Encuentros a lo largo del camino

By 13 julio, 2019No Comments

Por el P. Luis Casasús, Superior General de los Misioneros Identes
Comentario del P. Luis Casasús al Evangelio del 14-7-2019, Décimoquinto Domingo del Tiempo Ordinario (Deuteronomio 30: 10-14; Colosenses 1: 15-20; San Lucas 10: 25-37)

 ¿Qué debo hacer para heredar la vida eterna? Esta es la pregunta que el rabino, un doctor de la Ley, le hizo a Jesús en el Evangelio de hoy. Es una excelente pregunta, que realmente debemos hacer a Dios todos los días. Por supuesto, una cosa es hacer la pregunta, otra el recibir la respuesta y otra distinta es implementar la respuesta en mi vida. Ve y haz tú lo mismo; no es suficiente el saber. Es nuestra vida la que prueba si hemos asimilado o no la palabra de Jesús.

Esa pregunta sobre la vida eterna es verdaderamente universal. Recordemos que un joven rico (Mc 10: 17-30) hizo esa misma pregunta cuando Cristo estaba emprendiendo su viaje a Jerusalén, en su camino hacia la muerte, para dar su vida por todos los hombres y mujeres de todos los tiempos. En el texto de hoy, tal vez ese abogado eclesiástico estaba tratando de desconcertar a Jesús, pero su inquietud está poniendo de relieve algo que cada uno de nosotros sentimos profundamente, un fuerte y profundo deseo de plenitud de vida, de vida eterna. Al menos, ese doctor de la ley fue a la fuente adecuada con su pregunta. ¿Con qué frecuencia no acudimos a Jesús porque realmente… no queremos saber la verdad?

En todo caso, la pregunta es apropiada y oportuna porque no habla de “mérito”, sino de “herencia”. La vida eterna no se gana; la recibimos de forma totalmente gratuita. Pablo lo proclama vigorosamente en la Segunda Lectura, donde insiste a los colosenses que la salvación, la vida eterna, no proviene de la ley, sino del perdón de los pecados obtenido por la fe en la muerte y resurrección de Cristo. Desde la prisión, proclama que Cristo es el primero en la nueva creación, porque conquistó la muerte y nos abrió el camino a Dios. De modo que ha sometido bajo su poder a las fuerzas invisibles de la oscuridad, a los espíritus misteriosos que los colosenses temían.

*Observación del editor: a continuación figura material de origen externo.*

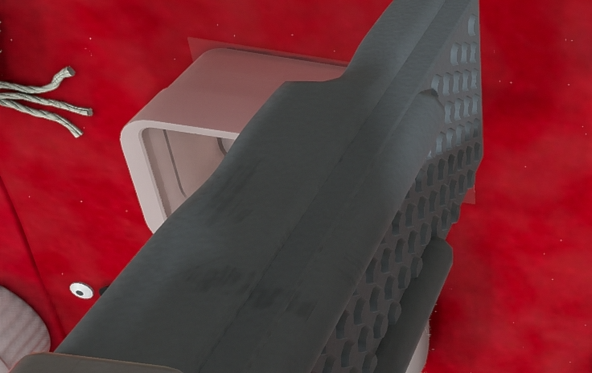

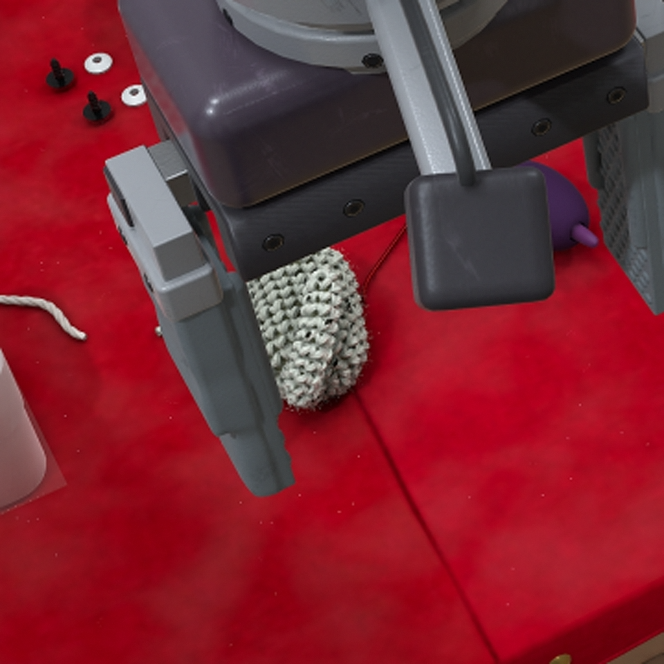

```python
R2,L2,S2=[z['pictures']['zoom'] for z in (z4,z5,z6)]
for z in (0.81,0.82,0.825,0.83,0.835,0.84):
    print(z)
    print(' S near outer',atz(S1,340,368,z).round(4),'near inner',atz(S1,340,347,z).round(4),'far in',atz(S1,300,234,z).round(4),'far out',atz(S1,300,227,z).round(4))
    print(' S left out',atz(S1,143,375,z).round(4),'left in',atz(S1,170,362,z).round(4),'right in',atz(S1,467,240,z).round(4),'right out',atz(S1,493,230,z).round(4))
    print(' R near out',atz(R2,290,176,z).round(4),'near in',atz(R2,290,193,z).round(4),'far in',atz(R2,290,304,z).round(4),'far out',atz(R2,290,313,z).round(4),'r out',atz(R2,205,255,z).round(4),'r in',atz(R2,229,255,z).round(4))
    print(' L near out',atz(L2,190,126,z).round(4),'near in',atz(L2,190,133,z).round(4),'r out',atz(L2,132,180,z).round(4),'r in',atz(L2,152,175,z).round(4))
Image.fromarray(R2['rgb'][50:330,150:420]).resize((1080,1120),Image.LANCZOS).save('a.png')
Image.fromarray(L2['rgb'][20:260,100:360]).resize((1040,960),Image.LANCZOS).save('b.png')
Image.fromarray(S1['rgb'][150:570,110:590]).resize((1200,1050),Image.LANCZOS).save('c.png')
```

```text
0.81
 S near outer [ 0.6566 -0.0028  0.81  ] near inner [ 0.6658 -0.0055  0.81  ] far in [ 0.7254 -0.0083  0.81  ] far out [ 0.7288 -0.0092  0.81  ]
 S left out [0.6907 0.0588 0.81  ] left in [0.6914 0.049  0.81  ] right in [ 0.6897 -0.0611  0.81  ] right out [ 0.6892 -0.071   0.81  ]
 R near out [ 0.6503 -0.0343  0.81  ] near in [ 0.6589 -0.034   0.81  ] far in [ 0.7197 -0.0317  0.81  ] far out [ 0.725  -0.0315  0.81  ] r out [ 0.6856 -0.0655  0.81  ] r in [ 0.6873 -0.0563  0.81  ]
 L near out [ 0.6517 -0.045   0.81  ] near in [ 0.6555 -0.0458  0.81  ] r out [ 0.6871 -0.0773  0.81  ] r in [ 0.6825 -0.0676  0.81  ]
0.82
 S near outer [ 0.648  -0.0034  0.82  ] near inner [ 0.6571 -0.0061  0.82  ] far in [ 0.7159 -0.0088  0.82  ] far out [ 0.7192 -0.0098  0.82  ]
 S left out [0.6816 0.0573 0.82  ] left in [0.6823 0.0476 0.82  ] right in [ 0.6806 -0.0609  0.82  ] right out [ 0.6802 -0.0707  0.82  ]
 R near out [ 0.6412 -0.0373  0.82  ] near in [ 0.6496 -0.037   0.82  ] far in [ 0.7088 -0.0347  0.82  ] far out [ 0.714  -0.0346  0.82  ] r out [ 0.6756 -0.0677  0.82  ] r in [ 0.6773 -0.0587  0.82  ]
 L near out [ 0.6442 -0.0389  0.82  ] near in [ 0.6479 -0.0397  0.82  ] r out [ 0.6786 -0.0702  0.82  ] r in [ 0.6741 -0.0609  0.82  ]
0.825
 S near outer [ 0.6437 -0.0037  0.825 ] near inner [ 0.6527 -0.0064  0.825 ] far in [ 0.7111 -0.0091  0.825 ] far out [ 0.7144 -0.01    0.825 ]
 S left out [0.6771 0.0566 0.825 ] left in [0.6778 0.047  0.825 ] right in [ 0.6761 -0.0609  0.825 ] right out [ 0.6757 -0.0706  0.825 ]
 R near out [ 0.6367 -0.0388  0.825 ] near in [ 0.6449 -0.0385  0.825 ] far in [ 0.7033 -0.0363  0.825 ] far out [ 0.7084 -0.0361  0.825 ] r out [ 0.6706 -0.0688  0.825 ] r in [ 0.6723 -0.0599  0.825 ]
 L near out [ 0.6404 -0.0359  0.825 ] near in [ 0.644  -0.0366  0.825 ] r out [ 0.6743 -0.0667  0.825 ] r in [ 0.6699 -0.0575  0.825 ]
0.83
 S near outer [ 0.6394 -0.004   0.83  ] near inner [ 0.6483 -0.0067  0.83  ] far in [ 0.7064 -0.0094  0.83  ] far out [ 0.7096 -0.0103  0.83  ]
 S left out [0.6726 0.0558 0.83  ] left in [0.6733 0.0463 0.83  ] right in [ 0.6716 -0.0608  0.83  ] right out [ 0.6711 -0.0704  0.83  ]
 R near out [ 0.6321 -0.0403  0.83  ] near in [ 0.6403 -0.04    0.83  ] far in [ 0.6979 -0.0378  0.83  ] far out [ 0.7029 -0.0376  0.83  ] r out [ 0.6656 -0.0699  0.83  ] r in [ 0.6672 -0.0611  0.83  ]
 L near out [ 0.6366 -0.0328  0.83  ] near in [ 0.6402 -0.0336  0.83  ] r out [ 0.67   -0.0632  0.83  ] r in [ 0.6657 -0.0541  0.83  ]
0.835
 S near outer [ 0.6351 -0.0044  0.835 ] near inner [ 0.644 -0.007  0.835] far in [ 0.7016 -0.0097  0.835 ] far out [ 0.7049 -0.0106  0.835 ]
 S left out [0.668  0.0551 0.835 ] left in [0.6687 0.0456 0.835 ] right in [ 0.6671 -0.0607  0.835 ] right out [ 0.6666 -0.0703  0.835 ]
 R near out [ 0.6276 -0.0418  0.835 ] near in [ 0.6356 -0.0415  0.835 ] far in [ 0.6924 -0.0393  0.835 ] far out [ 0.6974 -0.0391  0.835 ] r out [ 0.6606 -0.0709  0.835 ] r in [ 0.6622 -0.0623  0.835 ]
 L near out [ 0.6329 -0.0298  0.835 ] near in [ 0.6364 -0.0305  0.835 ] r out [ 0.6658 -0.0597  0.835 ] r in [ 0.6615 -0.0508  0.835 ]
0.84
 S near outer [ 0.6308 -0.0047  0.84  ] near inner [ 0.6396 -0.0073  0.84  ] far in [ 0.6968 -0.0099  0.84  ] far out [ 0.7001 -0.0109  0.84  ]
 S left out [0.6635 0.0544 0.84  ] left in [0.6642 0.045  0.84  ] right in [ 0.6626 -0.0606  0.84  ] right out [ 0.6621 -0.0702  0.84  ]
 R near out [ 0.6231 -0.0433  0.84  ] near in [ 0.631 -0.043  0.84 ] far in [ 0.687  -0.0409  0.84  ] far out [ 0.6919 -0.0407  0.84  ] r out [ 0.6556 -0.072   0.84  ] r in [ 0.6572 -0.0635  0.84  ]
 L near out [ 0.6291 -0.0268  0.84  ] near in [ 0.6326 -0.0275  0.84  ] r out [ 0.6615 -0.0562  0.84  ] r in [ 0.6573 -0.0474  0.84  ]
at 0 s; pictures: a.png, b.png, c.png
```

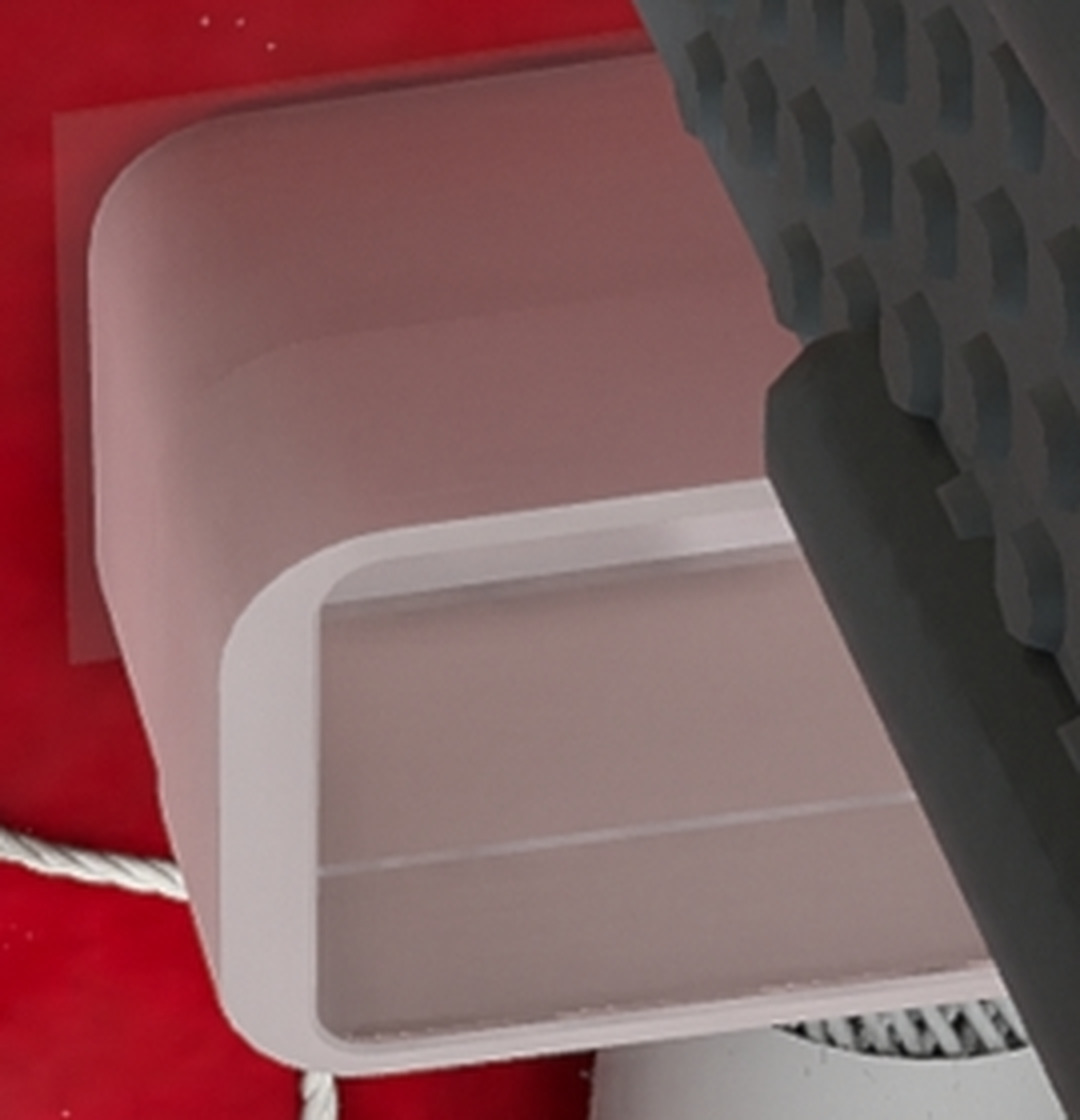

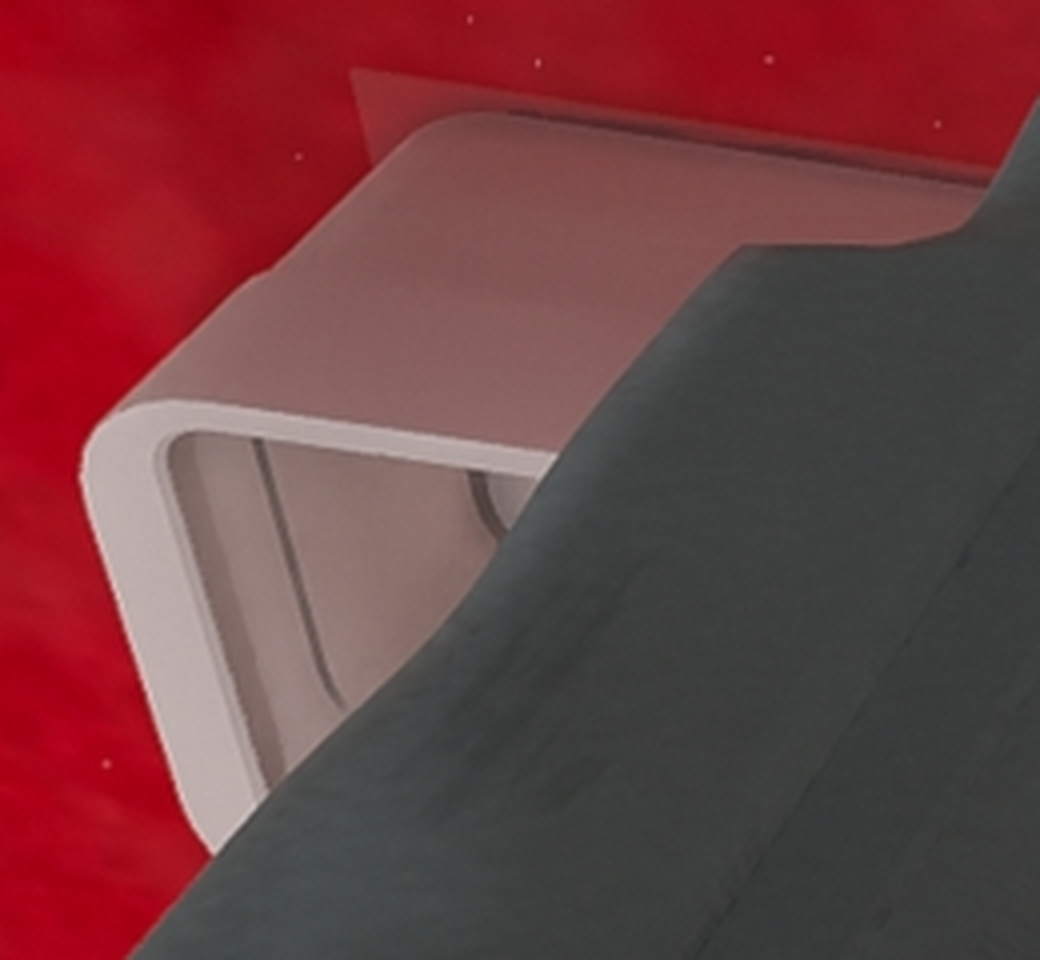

¿Y nosotros? Aunque hoy día no creemos en las fuerzas invisibles que asustaban a los colosenses, también somos víctimas del miedo. Puedes llamarlo ansiedad ante las dificultades que se presentan cada día, preocupación o estrés, pero reaccionamos ante estas realidades de una forma que nos separa de las personas cercanas que están heridas, nos parecemos al Sacerdote y al Levita de la parábola de hoy. Paradójicamente, el preparar una homilía, una charla o una lección espiritual, trabajar arduamente por el bien de la familia o la comunidad y organizar muchas reuniones indispensables, podría hacernos insensibles a las necesidades emocionales y espirituales de los hermanos cercanos a nosotros. Quizás no queremos meternos en problemas o tener dolores de cabeza, quizás no tengamos tiempo que perder …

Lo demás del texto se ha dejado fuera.